SUIT is no longer a separate project but part of Lee’s main offering. Appropriately so, Lee's aesthetic sensibility shines through in SUIT's classic cuts and timeless fabrics. “SUIT builds upon the consistent language of the brand rather than the seasonal language of our main collections,” said Dion Lee from his Tribeca studio. Whilst it’s not uncommon for a brand to offer carryover garments for consecutive winters or summers, to have product that doesn’t skip half of every year is rare. “The pieces are designed with fabrications that work within every season. Wool itself is transseasonal; it breathes in the summer season and insulates in the winter.” Effectively, this means that the jackets and trousers will remain largely unchanged, undercutting the status quo of an industry defined by change.
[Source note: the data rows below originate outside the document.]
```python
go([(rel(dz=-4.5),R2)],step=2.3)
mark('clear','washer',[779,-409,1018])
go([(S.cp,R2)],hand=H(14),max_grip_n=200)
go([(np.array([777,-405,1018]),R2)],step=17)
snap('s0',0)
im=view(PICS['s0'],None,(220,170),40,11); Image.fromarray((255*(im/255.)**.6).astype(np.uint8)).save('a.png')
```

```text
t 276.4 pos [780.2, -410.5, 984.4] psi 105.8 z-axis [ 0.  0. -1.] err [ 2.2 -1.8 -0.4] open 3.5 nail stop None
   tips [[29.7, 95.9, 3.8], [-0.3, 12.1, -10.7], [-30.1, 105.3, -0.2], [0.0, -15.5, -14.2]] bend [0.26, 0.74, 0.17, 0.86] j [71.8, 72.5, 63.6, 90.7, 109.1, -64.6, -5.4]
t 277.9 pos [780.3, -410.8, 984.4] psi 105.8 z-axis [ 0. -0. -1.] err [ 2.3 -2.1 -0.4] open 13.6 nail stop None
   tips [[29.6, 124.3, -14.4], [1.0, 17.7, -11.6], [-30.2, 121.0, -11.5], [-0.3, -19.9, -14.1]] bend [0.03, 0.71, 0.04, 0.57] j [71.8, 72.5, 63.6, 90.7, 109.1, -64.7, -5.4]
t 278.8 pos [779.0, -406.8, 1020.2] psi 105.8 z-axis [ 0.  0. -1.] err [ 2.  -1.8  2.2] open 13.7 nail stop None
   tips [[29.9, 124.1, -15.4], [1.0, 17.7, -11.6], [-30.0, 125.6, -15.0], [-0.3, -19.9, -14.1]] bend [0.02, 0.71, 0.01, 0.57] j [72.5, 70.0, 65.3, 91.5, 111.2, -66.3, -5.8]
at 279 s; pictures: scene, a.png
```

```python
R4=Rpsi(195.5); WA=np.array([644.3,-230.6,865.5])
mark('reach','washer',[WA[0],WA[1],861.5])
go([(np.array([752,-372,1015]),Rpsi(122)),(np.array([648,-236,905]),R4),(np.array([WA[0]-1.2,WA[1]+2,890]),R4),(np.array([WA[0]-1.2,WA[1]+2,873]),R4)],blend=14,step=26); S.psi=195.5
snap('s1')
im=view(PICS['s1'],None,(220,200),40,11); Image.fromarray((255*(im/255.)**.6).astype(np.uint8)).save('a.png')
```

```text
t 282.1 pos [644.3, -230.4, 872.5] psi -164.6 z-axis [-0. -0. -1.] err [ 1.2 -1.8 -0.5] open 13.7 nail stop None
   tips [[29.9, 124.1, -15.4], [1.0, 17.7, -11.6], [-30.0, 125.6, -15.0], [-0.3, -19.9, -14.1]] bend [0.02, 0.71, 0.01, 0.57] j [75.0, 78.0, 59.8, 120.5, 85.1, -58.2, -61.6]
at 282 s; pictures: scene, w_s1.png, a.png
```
To bring to life this new addition to the Dion Lee brand, a special project dedicated to the female faces who have been essential to the success of the company was conceived. Shot by Australian portrait photographer and long-time Dion Lee collaborator, Stephen Ward, The Portrait Series brings together a collection of “the women who have been instrumental in supporting me both personally and professionally,” reflected Lee.
Though the group includes some recognisable actresses and models, it is the presence of Dion's colleagues in the mix that speaks to the approachable nature of Lee's garments. “We cater to strong women who are looking for tailored and modern pieces they can wear day to day.”
“I wanted the SUIT portrait series to put our tailoring into context, to show the inspiring women who wear the clothes and how each person’s interpretation is very different,” said Lee. These are the women who were by Dion's side when he started the brand in 2009, and who stuck by him as he transitioned to the Big Apple – a move which had, and continues to have, its challenges.
Since the outset, Dion Lee has been known for his sharp, architectural garments, and complex pattern-cutting. His designs reveal and conceal the body in a way that only a process informed by both cognition and intuition could achieve. One SUIT jacket, for example, does away with the upper section of the shoulder from the lapel to the outer arm, rendering a slick horizontal line across the torso and leaving the collar bones exposed. By adopting strong design techniques like this, Lee evokes the strong women who wear his garments.
Lee's following continues to grow because women see intelligence in his wearable designs. But Lee also thinks that being responsive to the needs of his customers has contributed to his brand's success. “I have always been attracted to tailoring and found that it was something that our customers had started coming to us for. We saw the opportunity to develop a professional wardrobe, specifically with beautiful tailoring that focuses on craftsmanship and premium fabrics.”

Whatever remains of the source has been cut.